I begin by having students consider this question:
Find all angles between 0 and 2*pi that have a sine value of 1/2.
I let students work for a few minutes and then share their results. We discuss how students determined the answer. I'll ask a question like, "Why are there 2 answers?"
After discussing the Bell Work I give students a value and ask students to find all trigonometric functions including the angle that has that value. Students work on this for a minute or two and then start putting their answers on the board. I do not limit the values that the angle can be to see if students consider rotating multiple times around the circle.
As students share their answers I watch for answers that are more than one revolution or that are negative. If students have not considered this I will put a few of these on the board for students to verify if they are correct or incorrect. I will put at least one that is wrong just to make sure students are checking my answers.
How are the angles related to the ones on the board?

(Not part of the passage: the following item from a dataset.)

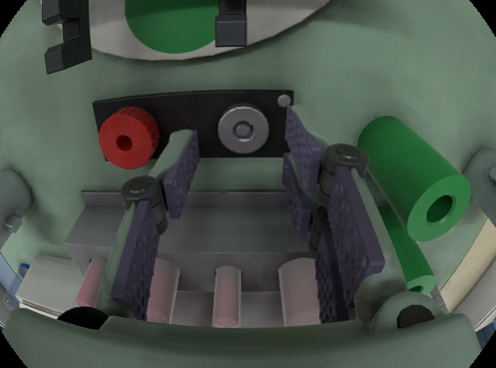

When students say that they are 360 degrees or 2pi radians more than the given angle. I now ask students if they can think of a way to write all angles? I show students the idea of 2npi or 360n along with 180n or npi. How many answers could we have?

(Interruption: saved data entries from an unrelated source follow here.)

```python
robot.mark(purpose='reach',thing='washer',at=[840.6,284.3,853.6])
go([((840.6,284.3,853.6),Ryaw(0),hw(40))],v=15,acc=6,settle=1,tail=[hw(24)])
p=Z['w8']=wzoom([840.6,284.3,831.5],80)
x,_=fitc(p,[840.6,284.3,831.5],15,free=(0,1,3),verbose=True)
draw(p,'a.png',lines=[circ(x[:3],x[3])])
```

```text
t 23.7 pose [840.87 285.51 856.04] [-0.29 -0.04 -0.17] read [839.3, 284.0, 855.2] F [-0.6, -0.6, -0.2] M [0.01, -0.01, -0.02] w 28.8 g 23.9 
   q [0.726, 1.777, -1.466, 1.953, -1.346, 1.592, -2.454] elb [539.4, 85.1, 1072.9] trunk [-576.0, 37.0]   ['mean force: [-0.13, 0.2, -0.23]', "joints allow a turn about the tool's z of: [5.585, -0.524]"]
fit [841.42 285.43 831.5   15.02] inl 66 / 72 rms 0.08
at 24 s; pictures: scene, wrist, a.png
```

I now become more specific and give students a trigonometric equation such as sin t= 1. Students work to find the answer. We do several of these before I give students problems with a limited domain.

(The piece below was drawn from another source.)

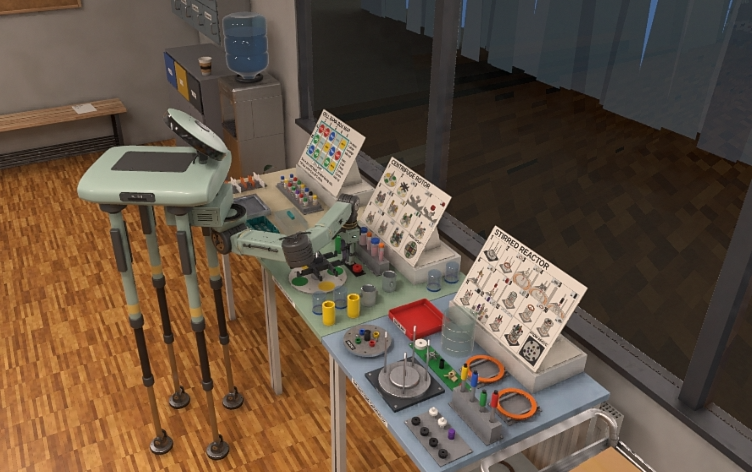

Once I feel that students are understanding how to find the angle I give student the Special Angles Worksheet 2. I help students read through the directions. One issue that students have is how to determine if the answer needs to be in radians or degrees. I show students how reading the directions and noticing the limits on the domain will help them know which way to write the angles. On this worksheet the domain limits are in radians so the answers should be in radians.
As students work today I help students that are still struggling. Many students will want me to just verify that the answers are correct. Once they know they are doing the problems correctly the students are willing to work in small groups on the problems.
As class ends today I ask students to complete and exit slip to answer this prompt.
When we are given the value and the function such as sin t=1/2, we can have an infinite number of solutions or just 1 or 2. What should you find to help you determine the number of solutions for a problem like sin t=1/2?
Many times students do not read the directions to a problem or consider the situation to a real world problem when determining an answer. Students need to realize they need to identify the domain to determine the number of solutions a problem will have.